Desde la altura la ciudad se descompone en otra. Las formas y los colores se ordenan de manera diferente y el trazado de las calles y avenidas iluminadas encuadran las moles de casas oscuras o levemente iluminadas de cada manzana. Cuando la altura es mucha, la urbe muta en un juego de colores como en la paleta de un pintor maníaco.

Así era lo que veía desde el balcón terraza de la suite del señor Ka. Dos habitaciones enormes y lujosas en el piso 15 con vista al mar. Salí a la terraza con plantas y un yacusi con cascada y me asomé a la baranda. Corría una brisa fresca y una sensación que nunca había experimentado me estremeció. El aire frío me acarició las piernas apenas cubiertas por debajo de la falda. Sentí la sensación de estar desnuda. Cobré consciencia de que apenas una bombachita me cubría la cola dura y ajustada por las medias. Solamente una pollerita mínima y por debajo, en pelotas, mi sexo al alcance de la mano. Me excitó pensar en el secreto erótico de las mujeres, sus culos, sus pubis bajo las faldas, la consciencia de saberse casi desnudas y rodeadas de hombres en las calles, en los transportes. ¿Se excitarían tanto como lo estaba yo ahora?

Mi mente no paraba. A punto había estado de decir que no y ahora me arrepentía de no haberlo hecho. ¿Qué estaba haciendo en medio de la noche en la habitación de un hombre, convertida en su fantasía sexual? Cada vez más caía en la cuenta de que al aceptar subir con él le había dado la esperanza de que más tarde o más temprano nos íbamos a enrollar.

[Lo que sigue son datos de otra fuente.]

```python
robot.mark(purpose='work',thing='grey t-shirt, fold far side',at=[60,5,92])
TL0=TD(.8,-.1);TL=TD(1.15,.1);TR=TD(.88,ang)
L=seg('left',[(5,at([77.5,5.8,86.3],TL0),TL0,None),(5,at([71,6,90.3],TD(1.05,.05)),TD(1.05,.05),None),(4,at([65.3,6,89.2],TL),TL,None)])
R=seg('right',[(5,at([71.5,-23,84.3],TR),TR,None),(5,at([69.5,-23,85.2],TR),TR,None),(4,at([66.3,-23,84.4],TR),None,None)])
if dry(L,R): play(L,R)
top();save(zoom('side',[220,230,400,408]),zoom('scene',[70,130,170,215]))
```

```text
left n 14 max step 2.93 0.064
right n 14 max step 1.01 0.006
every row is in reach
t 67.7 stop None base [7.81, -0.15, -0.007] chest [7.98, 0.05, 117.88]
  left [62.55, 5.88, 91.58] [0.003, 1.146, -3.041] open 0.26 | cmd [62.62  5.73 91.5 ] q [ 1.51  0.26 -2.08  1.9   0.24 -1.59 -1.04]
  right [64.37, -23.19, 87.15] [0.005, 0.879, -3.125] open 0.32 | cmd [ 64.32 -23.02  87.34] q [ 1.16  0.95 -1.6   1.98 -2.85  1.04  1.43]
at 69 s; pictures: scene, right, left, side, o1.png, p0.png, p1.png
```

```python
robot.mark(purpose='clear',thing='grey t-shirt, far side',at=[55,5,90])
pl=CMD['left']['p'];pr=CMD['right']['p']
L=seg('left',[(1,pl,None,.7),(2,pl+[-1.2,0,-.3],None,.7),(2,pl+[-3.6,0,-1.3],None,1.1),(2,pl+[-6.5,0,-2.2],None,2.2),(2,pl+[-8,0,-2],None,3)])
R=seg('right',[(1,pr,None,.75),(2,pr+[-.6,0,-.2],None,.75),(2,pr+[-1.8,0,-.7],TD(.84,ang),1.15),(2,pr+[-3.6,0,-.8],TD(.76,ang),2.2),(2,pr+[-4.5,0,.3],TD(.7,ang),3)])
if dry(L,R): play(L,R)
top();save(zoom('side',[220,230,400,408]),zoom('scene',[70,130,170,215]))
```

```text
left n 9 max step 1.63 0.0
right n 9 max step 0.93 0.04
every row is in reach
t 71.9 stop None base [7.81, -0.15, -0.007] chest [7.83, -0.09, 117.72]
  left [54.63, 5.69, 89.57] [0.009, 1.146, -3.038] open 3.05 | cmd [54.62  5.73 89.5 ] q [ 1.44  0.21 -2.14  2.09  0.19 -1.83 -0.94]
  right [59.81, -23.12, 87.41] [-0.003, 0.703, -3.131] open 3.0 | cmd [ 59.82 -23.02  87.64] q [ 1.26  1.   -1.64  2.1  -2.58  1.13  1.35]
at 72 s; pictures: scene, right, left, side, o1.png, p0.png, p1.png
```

Me apoyo en la baranda y miro el paisaje. El miedo no me deja pensar, tiemblo, todos los razonamientos se atolondran en mi cabeza. Me pregunto: pero al final ¿quiero o no quiero? Hasta ayer por la mañana estaba tan seguro, pero ahora no sé lo que me pasa. Siento que una marea incontenible me lleva al punto que ahora soy ella, llena de una sensualidad que desconocía, que me transforma. En mi cabeza los divido y Gabriel le pregunta a Gabi ¿Ya ti que te pasa? Mi yo ella le responde con mis fantasías más descaradas: Es re lindo, ¿no? ¿Acaso no ves cómo nos mira? No sabía hasta hoy que me encantaría ser deseada, seducida. Lo imagino tocándome por atrás, gimiendo, devorándome, y me derrito ¡no puedo más! estoy muy caliente y no sé qué hacer, aquí inmovilizada de terror, y contigo que lo único haces es hacerme dudar, Gabriel. ¡Por favor no te metas más! La voz del señor Ka llega desde la habitación detrás de mí y rompe mi ensoñación.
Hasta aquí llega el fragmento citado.